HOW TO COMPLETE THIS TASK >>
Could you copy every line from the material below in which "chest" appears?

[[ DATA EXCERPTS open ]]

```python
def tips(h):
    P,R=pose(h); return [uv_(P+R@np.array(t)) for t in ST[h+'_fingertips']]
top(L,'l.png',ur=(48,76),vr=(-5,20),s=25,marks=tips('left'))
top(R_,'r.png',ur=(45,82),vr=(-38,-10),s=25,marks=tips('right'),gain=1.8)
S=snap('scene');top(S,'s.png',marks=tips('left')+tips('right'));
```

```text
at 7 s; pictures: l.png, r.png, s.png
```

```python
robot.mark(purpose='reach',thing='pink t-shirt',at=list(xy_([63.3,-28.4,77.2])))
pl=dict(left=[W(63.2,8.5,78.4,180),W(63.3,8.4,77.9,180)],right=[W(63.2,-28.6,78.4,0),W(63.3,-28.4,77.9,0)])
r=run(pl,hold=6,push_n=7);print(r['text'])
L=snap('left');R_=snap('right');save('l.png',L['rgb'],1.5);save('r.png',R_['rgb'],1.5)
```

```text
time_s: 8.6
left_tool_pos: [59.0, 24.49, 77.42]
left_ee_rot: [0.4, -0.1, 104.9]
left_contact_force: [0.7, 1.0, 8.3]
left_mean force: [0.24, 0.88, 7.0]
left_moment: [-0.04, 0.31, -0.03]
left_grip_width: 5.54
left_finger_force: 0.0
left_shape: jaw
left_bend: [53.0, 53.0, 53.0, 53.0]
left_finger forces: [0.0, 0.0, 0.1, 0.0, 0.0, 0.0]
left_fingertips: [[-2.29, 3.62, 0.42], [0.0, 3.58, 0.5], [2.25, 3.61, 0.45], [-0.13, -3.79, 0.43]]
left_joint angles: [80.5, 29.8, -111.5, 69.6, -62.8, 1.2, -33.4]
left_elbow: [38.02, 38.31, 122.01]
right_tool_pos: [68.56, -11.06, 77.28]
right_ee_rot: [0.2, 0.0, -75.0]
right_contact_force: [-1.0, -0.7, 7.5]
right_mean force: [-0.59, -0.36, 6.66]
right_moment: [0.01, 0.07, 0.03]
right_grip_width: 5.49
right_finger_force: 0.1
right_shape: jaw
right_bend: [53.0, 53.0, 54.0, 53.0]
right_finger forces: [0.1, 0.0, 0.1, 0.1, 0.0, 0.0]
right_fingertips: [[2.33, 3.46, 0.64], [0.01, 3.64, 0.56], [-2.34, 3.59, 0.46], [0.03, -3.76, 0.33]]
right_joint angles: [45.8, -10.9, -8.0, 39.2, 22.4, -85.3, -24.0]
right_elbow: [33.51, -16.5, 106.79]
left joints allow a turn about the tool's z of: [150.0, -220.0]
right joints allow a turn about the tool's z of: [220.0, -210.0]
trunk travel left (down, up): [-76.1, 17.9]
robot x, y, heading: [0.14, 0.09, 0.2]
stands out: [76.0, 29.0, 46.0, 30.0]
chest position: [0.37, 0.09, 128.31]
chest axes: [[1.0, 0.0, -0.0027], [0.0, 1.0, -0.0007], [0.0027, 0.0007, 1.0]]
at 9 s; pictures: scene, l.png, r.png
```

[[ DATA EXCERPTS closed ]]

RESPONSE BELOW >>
chest position: [0.37, 0.09, 128.31]
chest axes: [[1.0, 0.0, -0.0027], [0.0, 1.0, -0.0007], [0.0027, 0.0007, 1.0]]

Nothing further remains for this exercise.